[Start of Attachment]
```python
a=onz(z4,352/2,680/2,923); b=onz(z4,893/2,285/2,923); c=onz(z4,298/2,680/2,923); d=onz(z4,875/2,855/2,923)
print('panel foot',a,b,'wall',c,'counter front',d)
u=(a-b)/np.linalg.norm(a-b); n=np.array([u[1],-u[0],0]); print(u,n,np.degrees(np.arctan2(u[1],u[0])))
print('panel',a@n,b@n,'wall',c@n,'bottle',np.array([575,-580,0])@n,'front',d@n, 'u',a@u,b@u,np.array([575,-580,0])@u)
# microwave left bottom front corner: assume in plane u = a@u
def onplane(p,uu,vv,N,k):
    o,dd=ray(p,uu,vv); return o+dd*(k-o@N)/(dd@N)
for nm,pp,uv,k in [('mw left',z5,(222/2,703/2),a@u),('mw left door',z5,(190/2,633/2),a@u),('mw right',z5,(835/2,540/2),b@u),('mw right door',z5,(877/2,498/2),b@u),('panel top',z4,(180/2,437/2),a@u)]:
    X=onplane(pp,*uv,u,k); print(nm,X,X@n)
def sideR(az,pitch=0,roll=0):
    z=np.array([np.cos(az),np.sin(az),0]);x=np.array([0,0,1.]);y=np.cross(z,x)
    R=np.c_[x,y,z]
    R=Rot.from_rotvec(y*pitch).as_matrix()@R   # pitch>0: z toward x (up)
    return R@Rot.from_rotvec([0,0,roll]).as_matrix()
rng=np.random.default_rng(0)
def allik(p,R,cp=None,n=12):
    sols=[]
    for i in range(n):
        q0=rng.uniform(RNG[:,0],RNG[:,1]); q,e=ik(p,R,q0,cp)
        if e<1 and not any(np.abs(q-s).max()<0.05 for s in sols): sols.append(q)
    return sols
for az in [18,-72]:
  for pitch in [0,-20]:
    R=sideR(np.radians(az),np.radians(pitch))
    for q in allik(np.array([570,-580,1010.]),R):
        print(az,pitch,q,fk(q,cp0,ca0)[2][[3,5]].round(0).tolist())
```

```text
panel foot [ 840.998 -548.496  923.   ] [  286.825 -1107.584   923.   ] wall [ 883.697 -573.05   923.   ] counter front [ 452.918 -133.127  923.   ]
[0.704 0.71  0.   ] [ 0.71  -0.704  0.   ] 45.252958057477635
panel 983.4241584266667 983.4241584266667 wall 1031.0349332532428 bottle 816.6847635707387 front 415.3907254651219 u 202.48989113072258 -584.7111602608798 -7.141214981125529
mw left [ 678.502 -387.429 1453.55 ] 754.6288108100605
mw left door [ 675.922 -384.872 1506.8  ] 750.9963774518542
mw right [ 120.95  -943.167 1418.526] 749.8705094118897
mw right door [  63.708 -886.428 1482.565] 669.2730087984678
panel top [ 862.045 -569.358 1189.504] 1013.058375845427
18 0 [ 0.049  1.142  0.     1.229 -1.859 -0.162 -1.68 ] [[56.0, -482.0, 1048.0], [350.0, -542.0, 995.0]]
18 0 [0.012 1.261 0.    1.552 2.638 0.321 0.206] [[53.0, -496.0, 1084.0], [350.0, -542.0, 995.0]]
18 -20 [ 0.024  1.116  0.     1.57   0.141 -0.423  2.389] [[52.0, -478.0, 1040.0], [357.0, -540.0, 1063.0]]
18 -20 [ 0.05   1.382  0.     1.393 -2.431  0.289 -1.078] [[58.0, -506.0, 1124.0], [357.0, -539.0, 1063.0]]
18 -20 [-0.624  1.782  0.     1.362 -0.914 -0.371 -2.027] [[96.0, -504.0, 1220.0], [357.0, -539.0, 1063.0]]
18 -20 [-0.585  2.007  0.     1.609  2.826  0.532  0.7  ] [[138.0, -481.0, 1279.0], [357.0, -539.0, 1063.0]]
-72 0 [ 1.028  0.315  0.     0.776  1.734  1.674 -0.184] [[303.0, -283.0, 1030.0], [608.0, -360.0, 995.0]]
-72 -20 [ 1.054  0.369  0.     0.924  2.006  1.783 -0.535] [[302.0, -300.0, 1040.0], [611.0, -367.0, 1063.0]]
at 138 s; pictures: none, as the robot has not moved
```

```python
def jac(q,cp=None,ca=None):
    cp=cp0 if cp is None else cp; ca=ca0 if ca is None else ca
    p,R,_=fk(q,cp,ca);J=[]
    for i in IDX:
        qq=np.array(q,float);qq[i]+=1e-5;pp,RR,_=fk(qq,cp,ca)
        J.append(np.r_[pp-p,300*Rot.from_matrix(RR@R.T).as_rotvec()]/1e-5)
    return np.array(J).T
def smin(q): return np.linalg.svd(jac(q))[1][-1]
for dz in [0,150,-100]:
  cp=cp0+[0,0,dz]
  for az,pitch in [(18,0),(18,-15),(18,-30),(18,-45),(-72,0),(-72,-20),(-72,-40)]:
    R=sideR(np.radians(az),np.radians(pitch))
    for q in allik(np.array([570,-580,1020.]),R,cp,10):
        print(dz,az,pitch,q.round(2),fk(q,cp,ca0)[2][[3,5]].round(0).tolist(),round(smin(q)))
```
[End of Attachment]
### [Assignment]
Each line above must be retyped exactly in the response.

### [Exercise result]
```python
a=onz(z4,352/2,680/2,923); b=onz(z4,893/2,285/2,923); c=onz(z4,298/2,680/2,923); d=onz(z4,875/2,855/2,923)
print('panel foot',a,b,'wall',c,'counter front',d)
u=(a-b)/np.linalg.norm(a-b); n=np.array([u[1],-u[0],0]); print(u,n,np.degrees(np.arctan2(u[1],u[0])))
print('panel',a@n,b@n,'wall',c@n,'bottle',np.array([575,-580,0])@n,'front',d@n, 'u',a@u,b@u,np.array([575,-580,0])@u)
# microwave left bottom front corner: assume in plane u = a@u
def onplane(p,uu,vv,N,k):
    o,dd=ray(p,uu,vv); return o+dd*(k-o@N)/(dd@N)
for nm,pp,uv,k in [('mw left',z5,(222/2,703/2),a@u),('mw left door',z5,(190/2,633/2),a@u),('mw right',z5,(835/2,540/2),b@u),('mw right door',z5,(877/2,498/2),b@u),('panel top',z4,(180/2,437/2),a@u)]:
    X=onplane(pp,*uv,u,k); print(nm,X,X@n)
def sideR(az,pitch=0,roll=0):
    z=np.array([np.cos(az),np.sin(az),0]);x=np.array([0,0,1.]);y=np.cross(z,x)
    R=np.c_[x,y,z]
    R=Rot.from_rotvec(y*pitch).as_matrix()@R   # pitch>0: z toward x (up)
    return R@Rot.from_rotvec([0,0,roll]).as_matrix()
rng=np.random.default_rng(0)
def allik(p,R,cp=None,n=12):
    sols=[]
    for i in range(n):
        q0=rng.uniform(RNG[:,0],RNG[:,1]); q,e=ik(p,R,q0,cp)
        if e<1 and not any(np.abs(q-s).max()<0.05 for s in sols): sols.append(q)
    return sols
for az in [18,-72]:
  for pitch in [0,-20]:
    R=sideR(np.radians(az),np.radians(pitch))
    for q in allik(np.array([570,-580,1010.]),R):
        print(az,pitch,q,fk(q,cp0,ca0)[2][[3,5]].round(0).tolist())
```

```text
panel foot [ 840.998 -548.496  923.   ] [  286.825 -1107.584   923.   ] wall [ 883.697 -573.05   923.   ] counter front [ 452.918 -133.127  923.   ]
[0.704 0.71  0.   ] [ 0.71  -0.704  0.   ] 45.252958057477635
panel 983.4241584266667 983.4241584266667 wall 1031.0349332532428 bottle 816.6847635707387 front 415.3907254651219 u 202.48989113072258 -584.7111602608798 -7.141214981125529
mw left [ 678.502 -387.429 1453.55 ] 754.6288108100605
mw left door [ 675.922 -384.872 1506.8  ] 750.9963774518542
mw right [ 120.95  -943.167 1418.526] 749.8705094118897
mw right door [  63.708 -886.428 1482.565] 669.2730087984678
panel top [ 862.045 -569.358 1189.504] 1013.058375845427
18 0 [ 0.049  1.142  0.     1.229 -1.859 -0.162 -1.68 ] [[56.0, -482.0, 1048.0], [350.0, -542.0, 995.0]]
18 0 [0.012 1.261 0.    1.552 2.638 0.321 0.206] [[53.0, -496.0, 1084.0], [350.0, -542.0, 995.0]]
18 -20 [ 0.024  1.116  0.     1.57   0.141 -0.423  2.389] [[52.0, -478.0, 1040.0], [357.0, -540.0, 1063.0]]
18 -20 [ 0.05   1.382  0.     1.393 -2.431  0.289 -1.078] [[58.0, -506.0, 1124.0], [357.0, -539.0, 1063.0]]
18 -20 [-0.624  1.782  0.     1.362 -0.914 -0.371 -2.027] [[96.0, -504.0, 1220.0], [357.0, -539.0, 1063.0]]
18 -20 [-0.585  2.007  0.     1.609  2.826  0.532  0.7  ] [[138.0, -481.0, 1279.0], [357.0, -539.0, 1063.0]]
-72 0 [ 1.028  0.315  0.     0.776  1.734  1.674 -0.184] [[303.0, -283.0, 1030.0], [608.0, -360.0, 995.0]]
-72 -20 [ 1.054  0.369  0.     0.924  2.006  1.783 -0.535] [[302.0, -300.0, 1040.0], [611.0, -367.0, 1063.0]]
at 138 s; pictures: none, as the robot has not moved
```

```python
def jac(q,cp=None,ca=None):
    cp=cp0 if cp is None else cp; ca=ca0 if ca is None else ca
    p,R,_=fk(q,cp,ca);J=[]
    for i in IDX:
        qq=np.array(q,float);qq[i]+=1e-5;pp,RR,_=fk(qq,cp,ca)
        J.append(np.r_[pp-p,300*Rot.from_matrix(RR@R.T).as_rotvec()]/1e-5)
    return np.array(J).T
def smin(q): return np.linalg.svd(jac(q))[1][-1]
for dz in [0,150,-100]:
  cp=cp0+[0,0,dz]
  for az,pitch in [(18,0),(18,-15),(18,-30),(18,-45),(-72,0),(-72,-20),(-72,-40)]:
    R=sideR(np.radians(az),np.radians(pitch))
    for q in allik(np.array([570,-580,1020.]),R,cp,10):
        print(dz,az,pitch,q.round(2),fk(q,cp,ca0)[2][[3,5]].round(0).tolist(),round(smin(q)))
```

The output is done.